During the last weeks of July, the rise of weighted stocks extended its influence to other mid-cap and small-cap stocks, continuing to drive the overall upward momentum of the US stock market.
For one thing, the big-tech giants like $Microsoft(MSFT)$ and $Tesla Motors(TSLA)$ failed to deliver positive surprises in their earnings reports during this season, potentially dampening investor enthusiasm for these stocks.
For another, investors have turned their attention to second-tier growth stocks such as $Affirm Holdings, Inc.(AFRM)$ , $fuboTV Inc.(FUBO)$ , and $Jumia Technologies AG(JMIA)$ , which have seen significant jumps of around 20% in their stock prices without any major price-sensitive news. This indicates a focus on growth stocks and their earnings potential.
3. More volatility due to August curse?
As we move into August, there are concerns about potential increased volatility in the indices.

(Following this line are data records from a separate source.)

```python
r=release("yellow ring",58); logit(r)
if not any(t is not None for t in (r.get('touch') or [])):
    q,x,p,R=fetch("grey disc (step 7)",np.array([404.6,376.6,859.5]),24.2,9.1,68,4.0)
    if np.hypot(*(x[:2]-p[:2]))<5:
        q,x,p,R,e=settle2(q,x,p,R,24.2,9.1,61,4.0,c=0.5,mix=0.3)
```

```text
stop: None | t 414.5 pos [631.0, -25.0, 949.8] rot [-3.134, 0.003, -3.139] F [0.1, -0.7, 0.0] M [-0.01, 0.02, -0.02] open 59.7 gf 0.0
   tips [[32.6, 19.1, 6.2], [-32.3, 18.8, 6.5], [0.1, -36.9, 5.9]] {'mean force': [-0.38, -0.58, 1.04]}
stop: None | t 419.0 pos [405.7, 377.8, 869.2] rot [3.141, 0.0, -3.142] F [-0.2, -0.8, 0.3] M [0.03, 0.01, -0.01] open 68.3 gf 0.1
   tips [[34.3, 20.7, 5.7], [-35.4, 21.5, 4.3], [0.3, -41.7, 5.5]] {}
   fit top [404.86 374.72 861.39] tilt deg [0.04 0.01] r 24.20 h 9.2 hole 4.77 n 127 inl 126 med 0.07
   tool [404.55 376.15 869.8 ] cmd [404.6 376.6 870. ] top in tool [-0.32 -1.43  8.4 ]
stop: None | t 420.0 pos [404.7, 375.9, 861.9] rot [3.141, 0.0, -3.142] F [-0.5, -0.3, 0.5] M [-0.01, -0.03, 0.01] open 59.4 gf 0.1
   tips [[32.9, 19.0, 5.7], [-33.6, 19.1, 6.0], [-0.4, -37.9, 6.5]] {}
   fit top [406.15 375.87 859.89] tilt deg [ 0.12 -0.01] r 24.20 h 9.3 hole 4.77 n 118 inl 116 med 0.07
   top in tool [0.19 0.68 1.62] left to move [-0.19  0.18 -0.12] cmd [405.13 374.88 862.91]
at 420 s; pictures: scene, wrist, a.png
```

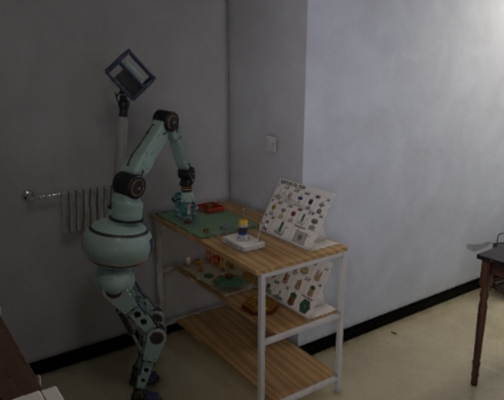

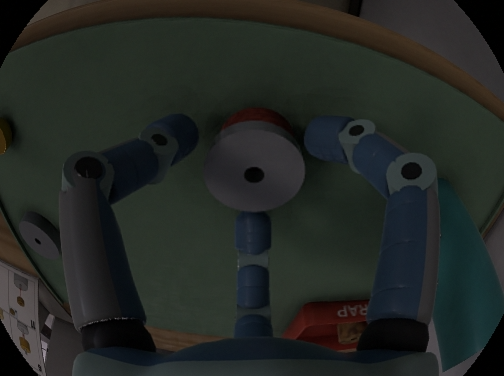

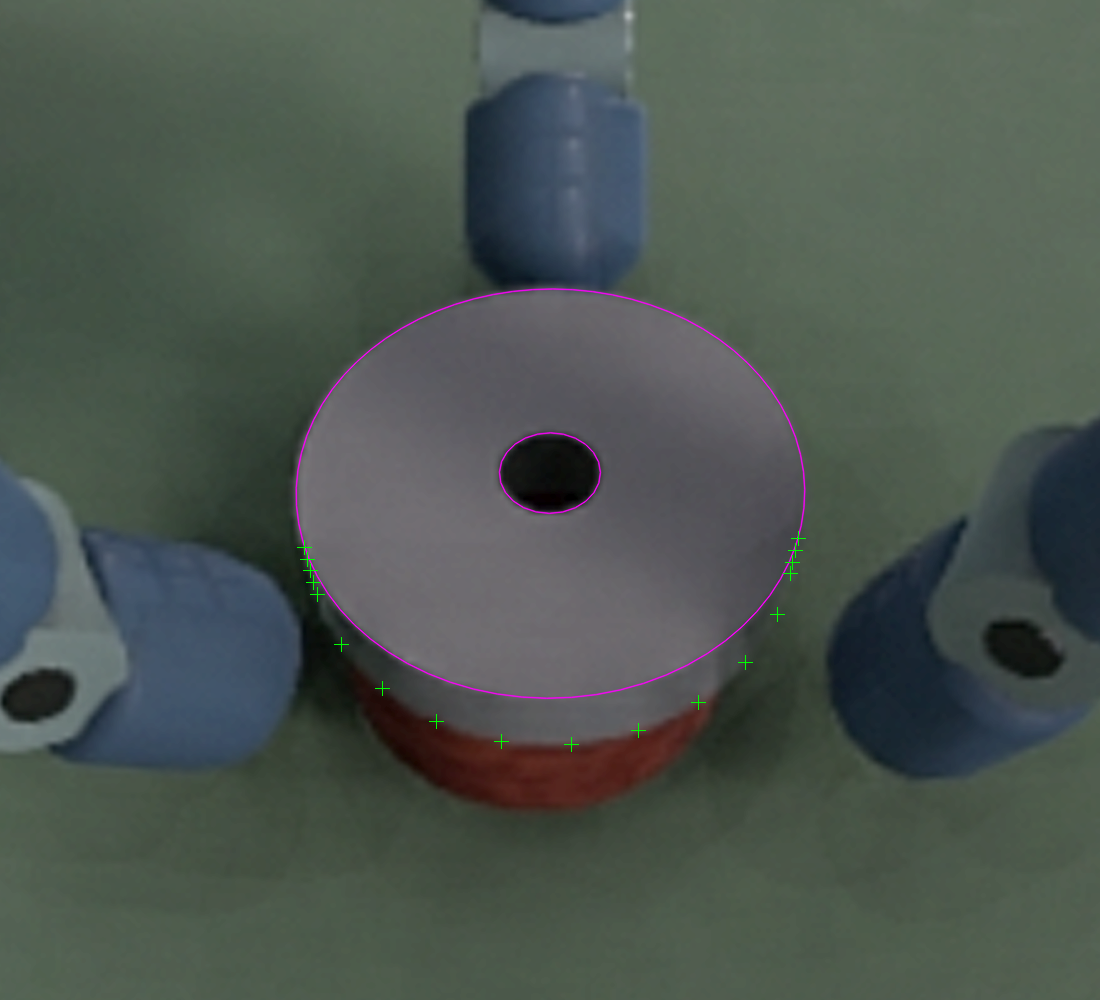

The market has experienced a prolonged period of unilateral growth, raising concerns about a potential correction. If the August inflation and employment data do not support the end of the rate hike cycle, there is a risk of a significant market downturn at any time.
Historically, July has been a bullish month for the stock market, but as August approaches, market volatility tends to rise. Observing the quarterly average trends of the US stock market over the past two decades, August has shown increased fluctuations, suggesting caution and preparedness for potential market swings.
Investors should carefully monitor economic indicators and corporate earnings during this period of sector rotation and increased volatility to make well-informed investment decisions. The US stock market remains subject to various factors, and having a diversified portfolio and risk management strategy can be beneficial in navigating these market conditions.
How do you expect stock market in August?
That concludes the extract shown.